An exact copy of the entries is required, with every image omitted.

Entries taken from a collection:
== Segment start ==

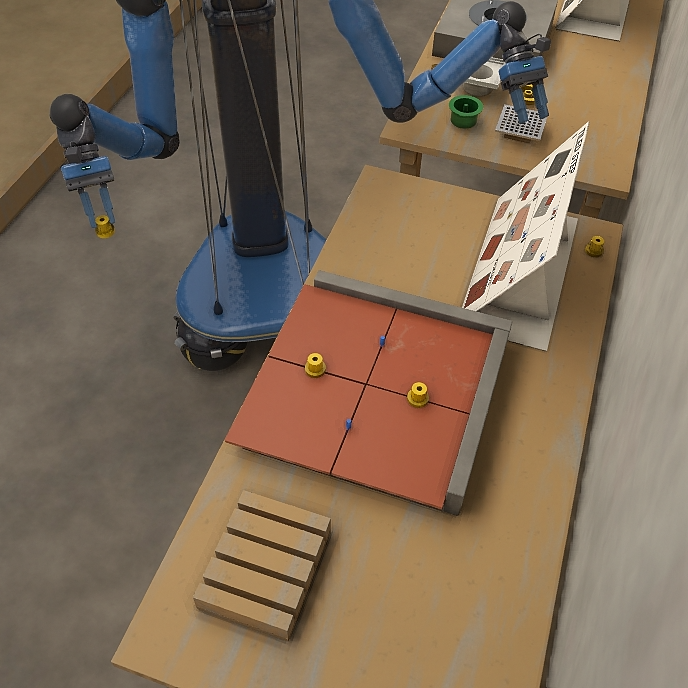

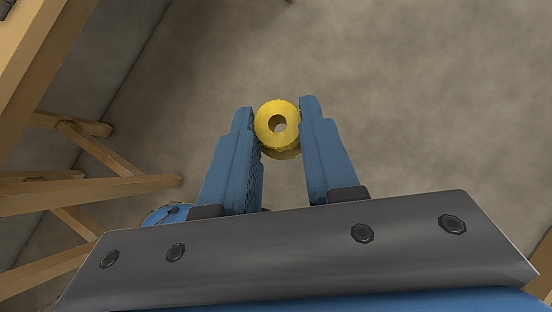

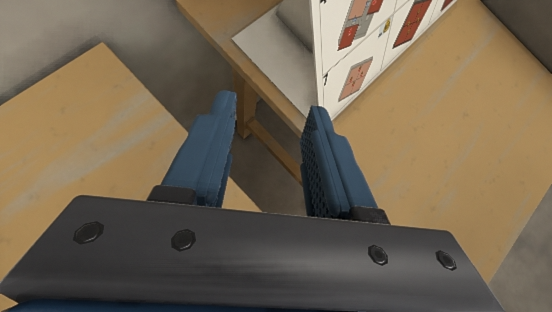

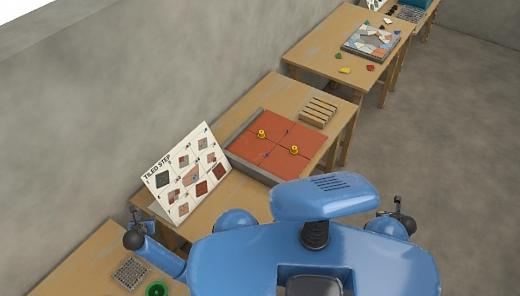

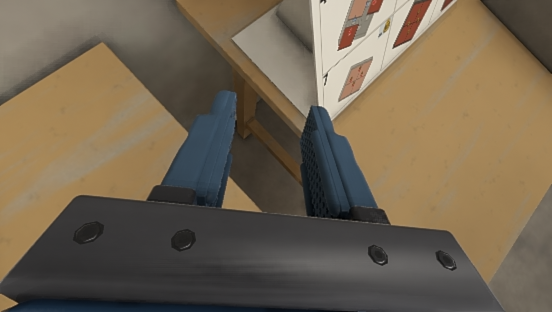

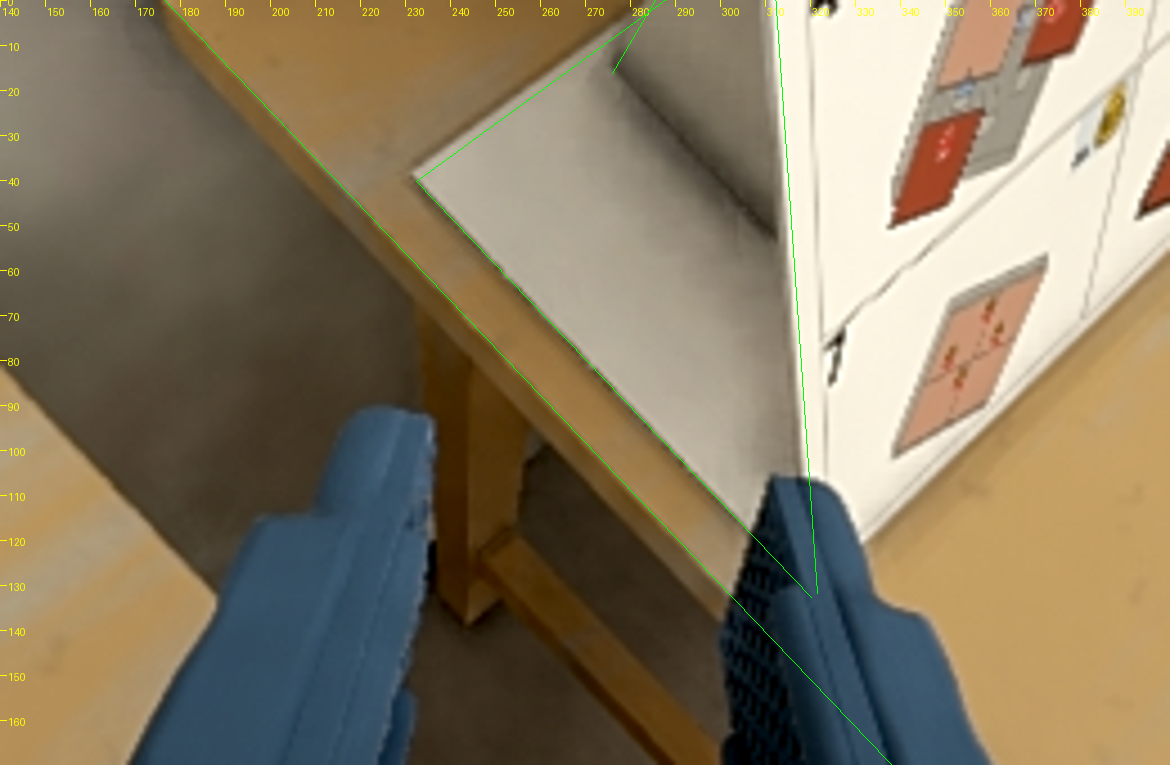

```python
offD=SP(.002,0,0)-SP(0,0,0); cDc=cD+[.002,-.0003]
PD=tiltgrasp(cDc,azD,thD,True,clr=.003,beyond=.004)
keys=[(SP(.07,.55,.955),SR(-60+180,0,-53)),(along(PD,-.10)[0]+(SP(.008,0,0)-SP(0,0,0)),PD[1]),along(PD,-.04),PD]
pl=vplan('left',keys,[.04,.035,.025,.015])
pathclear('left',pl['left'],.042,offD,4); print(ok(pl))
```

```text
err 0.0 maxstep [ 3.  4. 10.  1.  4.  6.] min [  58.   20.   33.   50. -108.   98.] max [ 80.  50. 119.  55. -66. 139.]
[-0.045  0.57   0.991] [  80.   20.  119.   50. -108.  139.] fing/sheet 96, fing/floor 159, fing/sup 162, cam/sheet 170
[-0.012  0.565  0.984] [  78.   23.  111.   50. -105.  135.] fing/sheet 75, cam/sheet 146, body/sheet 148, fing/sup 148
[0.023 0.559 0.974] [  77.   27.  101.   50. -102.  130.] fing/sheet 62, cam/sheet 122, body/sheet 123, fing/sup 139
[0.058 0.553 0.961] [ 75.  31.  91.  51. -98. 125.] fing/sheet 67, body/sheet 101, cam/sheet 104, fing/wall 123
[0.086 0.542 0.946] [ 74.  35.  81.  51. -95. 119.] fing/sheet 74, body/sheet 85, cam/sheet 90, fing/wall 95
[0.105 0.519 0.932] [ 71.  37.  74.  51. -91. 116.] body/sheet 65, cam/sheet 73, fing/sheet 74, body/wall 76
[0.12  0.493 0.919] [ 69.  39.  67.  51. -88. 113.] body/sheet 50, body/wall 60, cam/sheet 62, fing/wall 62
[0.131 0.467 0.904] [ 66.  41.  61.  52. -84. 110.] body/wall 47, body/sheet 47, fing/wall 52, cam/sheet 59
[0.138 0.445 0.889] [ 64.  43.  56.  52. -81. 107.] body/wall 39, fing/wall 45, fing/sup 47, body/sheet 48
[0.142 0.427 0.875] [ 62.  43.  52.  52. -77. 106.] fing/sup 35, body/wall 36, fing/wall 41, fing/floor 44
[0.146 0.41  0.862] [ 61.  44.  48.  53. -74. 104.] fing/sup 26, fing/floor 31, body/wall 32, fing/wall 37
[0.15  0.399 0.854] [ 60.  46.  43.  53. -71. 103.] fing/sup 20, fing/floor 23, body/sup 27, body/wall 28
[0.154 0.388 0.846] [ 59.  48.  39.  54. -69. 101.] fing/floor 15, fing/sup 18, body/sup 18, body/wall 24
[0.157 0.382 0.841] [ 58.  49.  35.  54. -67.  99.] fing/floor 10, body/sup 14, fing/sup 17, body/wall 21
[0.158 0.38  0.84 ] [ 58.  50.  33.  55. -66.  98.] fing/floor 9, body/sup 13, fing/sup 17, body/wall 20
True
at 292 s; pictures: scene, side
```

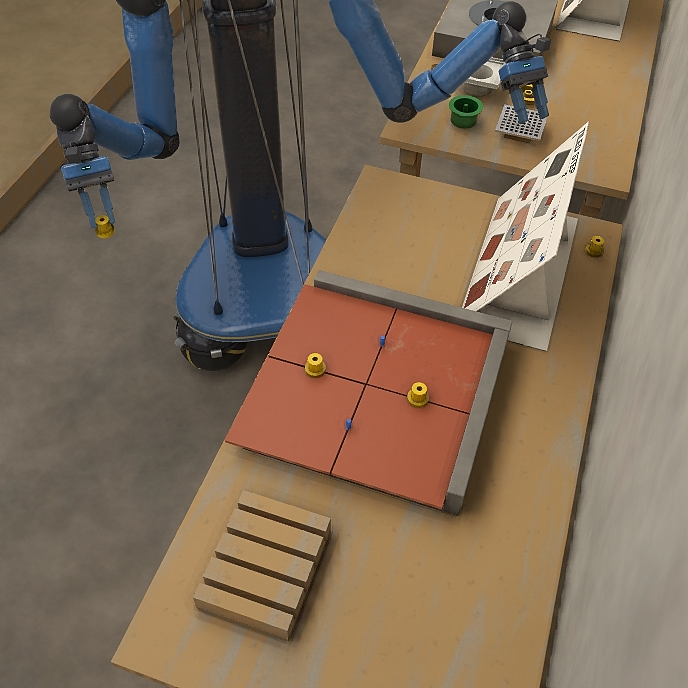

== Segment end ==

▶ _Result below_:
```python
offD=SP(.002,0,0)-SP(0,0,0); cDc=cD+[.002,-.0003]
PD=tiltgrasp(cDc,azD,thD,True,clr=.003,beyond=.004)
keys=[(SP(.07,.55,.955),SR(-60+180,0,-53)),(along(PD,-.10)[0]+(SP(.008,0,0)-SP(0,0,0)),PD[1]),along(PD,-.04),PD]
pl=vplan('left',keys,[.04,.035,.025,.015])
pathclear('left',pl['left'],.042,offD,4); print(ok(pl))
```

```text
err 0.0 maxstep [ 3.  4. 10.  1.  4.  6.] min [  58.   20.   33.   50. -108.   98.] max [ 80.  50. 119.  55. -66. 139.]
[-0.045  0.57   0.991] [  80.   20.  119.   50. -108.  139.] fing/sheet 96, fing/floor 159, fing/sup 162, cam/sheet 170
[-0.012  0.565  0.984] [  78.   23.  111.   50. -105.  135.] fing/sheet 75, cam/sheet 146, body/sheet 148, fing/sup 148
[0.023 0.559 0.974] [  77.   27.  101.   50. -102.  130.] fing/sheet 62, cam/sheet 122, body/sheet 123, fing/sup 139
[0.058 0.553 0.961] [ 75.  31.  91.  51. -98. 125.] fing/sheet 67, body/sheet 101, cam/sheet 104, fing/wall 123
[0.086 0.542 0.946] [ 74.  35.  81.  51. -95. 119.] fing/sheet 74, body/sheet 85, cam/sheet 90, fing/wall 95
[0.105 0.519 0.932] [ 71.  37.  74.  51. -91. 116.] body/sheet 65, cam/sheet 73, fing/sheet 74, body/wall 76
[0.12  0.493 0.919] [ 69.  39.  67.  51. -88. 113.] body/sheet 50, body/wall 60, cam/sheet 62, fing/wall 62
[0.131 0.467 0.904] [ 66.  41.  61.  52. -84. 110.] body/wall 47, body/sheet 47, fing/wall 52, cam/sheet 59
[0.138 0.445 0.889] [ 64.  43.  56.  52. -81. 107.] body/wall 39, fing/wall 45, fing/sup 47, body/sheet 48
[0.142 0.427 0.875] [ 62.  43.  52.  52. -77. 106.] fing/sup 35, body/wall 36, fing/wall 41, fing/floor 44
[0.146 0.41  0.862] [ 61.  44.  48.  53. -74. 104.] fing/sup 26, fing/floor 31, body/wall 32, fing/wall 37
[0.15  0.399 0.854] [ 60.  46.  43.  53. -71. 103.] fing/sup 20, fing/floor 23, body/sup 27, body/wall 28
[0.154 0.388 0.846] [ 59.  48.  39.  54. -69. 101.] fing/floor 15, fing/sup 18, body/sup 18, body/wall 24
[0.157 0.382 0.841] [ 58.  49.  35.  54. -67.  99.] fing/floor 10, body/sup 14, fing/sup 17, body/wall 21
[0.158 0.38  0.84 ] [ 58.  50.  33.  55. -66.  98.] fing/floor 9, body/sup 13, fing/sup 17, body/wall 20
True
at 292 s; pictures: scene, side
```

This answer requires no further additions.